Saturday, January 18, 2014

Week Welcomed....

On this post I am going to;
1. Fill you in on the week and any trips made.
2. Update everyone on my plans to or not to return to work.
I'm not sure where to start, but here goes nothing.

On Wednesday, I scored some great deals at the thrifty store. I am such a collector of JUNK but. sometimes I do find a great deal, like this guy.
 

Isn't he cute? He is a brand new Syracuse University Otto pillow pet. I paid $2.99, online he cost
$29.99. I am feeling pretty much like I scored, and Gavin loved him. I also found this brand new dark/out window panel. Yes I knew it was only one panel, but I had hoped that it would cover the window....the find cost me $1.99. I took the risk. Here is the result...

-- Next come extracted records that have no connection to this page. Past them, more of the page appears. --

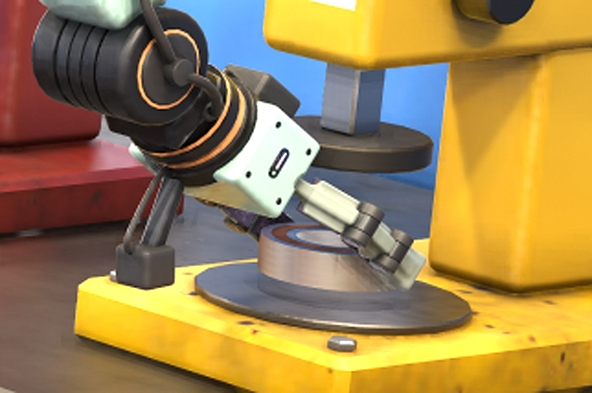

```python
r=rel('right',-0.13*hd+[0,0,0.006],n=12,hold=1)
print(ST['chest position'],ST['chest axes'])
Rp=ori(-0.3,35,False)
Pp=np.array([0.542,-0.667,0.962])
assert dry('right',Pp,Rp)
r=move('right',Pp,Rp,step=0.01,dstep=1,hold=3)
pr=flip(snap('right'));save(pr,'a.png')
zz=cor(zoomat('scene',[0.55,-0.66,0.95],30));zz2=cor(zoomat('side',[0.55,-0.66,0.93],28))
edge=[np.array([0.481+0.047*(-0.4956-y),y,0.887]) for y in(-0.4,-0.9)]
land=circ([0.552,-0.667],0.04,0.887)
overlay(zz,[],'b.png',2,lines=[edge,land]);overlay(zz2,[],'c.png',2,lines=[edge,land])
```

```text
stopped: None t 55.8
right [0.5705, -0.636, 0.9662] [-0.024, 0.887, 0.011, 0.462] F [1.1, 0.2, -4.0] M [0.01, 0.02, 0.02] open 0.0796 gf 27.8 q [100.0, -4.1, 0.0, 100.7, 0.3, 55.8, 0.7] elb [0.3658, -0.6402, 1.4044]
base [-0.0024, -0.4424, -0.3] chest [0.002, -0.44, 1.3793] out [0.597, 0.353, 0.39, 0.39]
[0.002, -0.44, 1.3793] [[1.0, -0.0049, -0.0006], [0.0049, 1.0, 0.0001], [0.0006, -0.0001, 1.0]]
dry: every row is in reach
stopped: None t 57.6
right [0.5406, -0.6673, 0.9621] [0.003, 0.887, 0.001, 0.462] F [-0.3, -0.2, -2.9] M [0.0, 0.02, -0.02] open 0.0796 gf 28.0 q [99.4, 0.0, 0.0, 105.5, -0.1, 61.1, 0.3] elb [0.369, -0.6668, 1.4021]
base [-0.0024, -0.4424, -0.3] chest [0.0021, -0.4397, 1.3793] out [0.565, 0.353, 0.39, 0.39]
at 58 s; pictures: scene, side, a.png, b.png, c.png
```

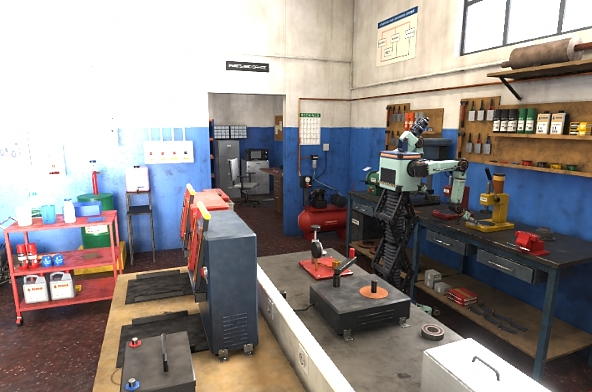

NOT so good. So I searched online for it's twin. I did find it, and nearly shat myself. $70.00 per panel. WHO IN THEIR RIGHT MIND WOULD PAY THAT???? Anybody need a curtain? I'm not going to give up just yet. I might be able to get my creative and talented mother to help me out, and keep my eyes pealed for bargain bins at JcPenny's (this is where the brand came from) there has to be a stray twin out there to match this lovely guy right. Just why do they sell things like this in pieces anyways.....how many people (besides me on a deal at the thrift store) buy just ONE curtain panel? NO ONE.....The company has just been smart enough to say you need two so we'll jack up the price for one, then give you a deal off if you buy two. I say it simply SUCKS. So I am out $1.99 but have a very nice piece of curtain.
 I spent the rest of the day organizing and getting things off to deposit at the thrifty store myself. NOTE that I will not be dropping off ONE (Singular) curtain panel.
Later that evening I made it to the guy with Tammy and attended a class called Bhanna ( I think I spelled it badly). It had an Indian flair to it and it seemed very similar to Zumba. Tammy and I went to Friendly's after, she wanted ice cream. I sat and had black coffee. Still working on the weight loss and I am officially down 9 pounds since I started this plan just under two weeks ago.

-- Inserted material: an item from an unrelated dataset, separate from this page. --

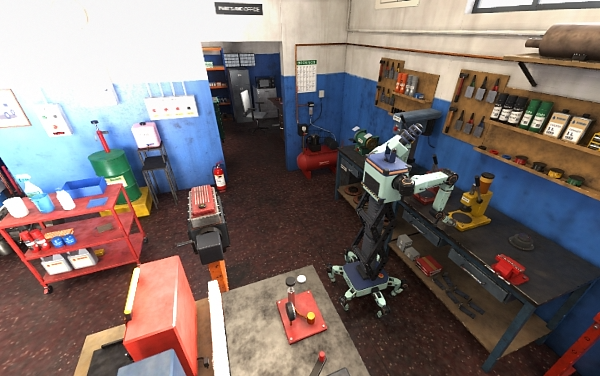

She looks much better after the gym then I do....but then she looks better most of the time anyways.
Thursday was spent on the low. I did a little cleaning around the house and watched the movie Behind the Pines with Ryan Gosling and Bradly Cooper.

 It was a different movie, but I enjoy those kinds of weird twisted fate things.
Thursday evening I went to my sleep study appointment.
 
Here is a bathroom selfie of me with all the wires and electrodes. It sucked..... I don't know how I got any sleep with this stuff on.
Here is a sexy one of me....There were electrodes on my legs and my chest, the nice man who hooked me up and took this picture, Elhondro (spelling) informed me there are more and had I been in Texas there would have been more things running to my body. The whole thing was just such a strange experience. Crossing my fingers that everything is OK!!!!

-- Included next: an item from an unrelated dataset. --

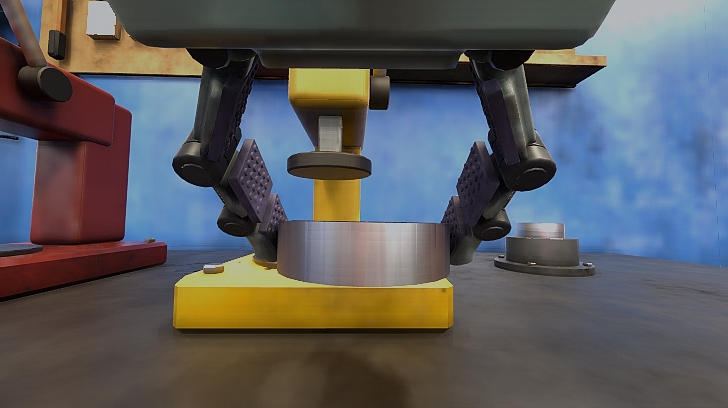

 Six weeks ago I was fearful I wouldn't get the opportunity to go to work.  About three weeks ago, I was ready to go back to work and concerned that the State wouldn't call me. Two weeks ago I got my go ahead letter informing me of what the job entails, 1 week ago, I talked to my husband about NOT returning to work, and in just over one week I go in for my interview/orientation.
Apparently I am still VERY confused. Thing is the job is NOT what I really had hoped it would be. Inside my head I made it much more dreamy and so less a nightmare. Now that the job details have been presented to me in black and white I am having a very difficult time thinking that this could in anyway benefit me, my family or our current circumstance. Sure its money...no headaches from the job demands...(its not that difficult of a job), and consistent and has all the state benefits...BUT....its crappy money, crappy hours, and crappy days off, limited vacations and I might have to take MANDATED over time. It might have been a great job for me, which it was 25 years ago. Now....I'm over qualified, over whelmed with the schedule, and just plain OVER with the idea of taking a job I could have got with my HS diploma or a GED. Nothing against these positions, and honestly I have encouraged my daughter to look into something like this. But Its just NOT for me at this point in my life. Hubby has been pretty supportive of this decision, but insists that I at least attend the interview/orientation as I have already agreed to the appointment. So be it, maybe he thinks I might change my mind....I may stick out the orientation too, we shall see.
Friday I was scheduled to go to my Close to My Heart class, but I had some strange allergic reaction from the glue they used to stick the electrodes to my face with. I stayed home. My friend Carol came over and we caught up.
So far today....all my plans have been squashed due to the SNOW!!! Woke up to a BLIZZARD! I did make it to my first day of HOCKEY and loved it. My body is feeling it now, but I am ready to go at it again next week. Breakfast plans were CA as I really did not want to drive into the city in this weather, I am suppose to go later for a science fun fair with my son, but we will see how the weather cooperates. Tonight is suppose to be people at our house, I guess we will see how that goes. Right now I am ready to curl up with a good movie or a good book. WOW CNY weather can surprise you sometimes.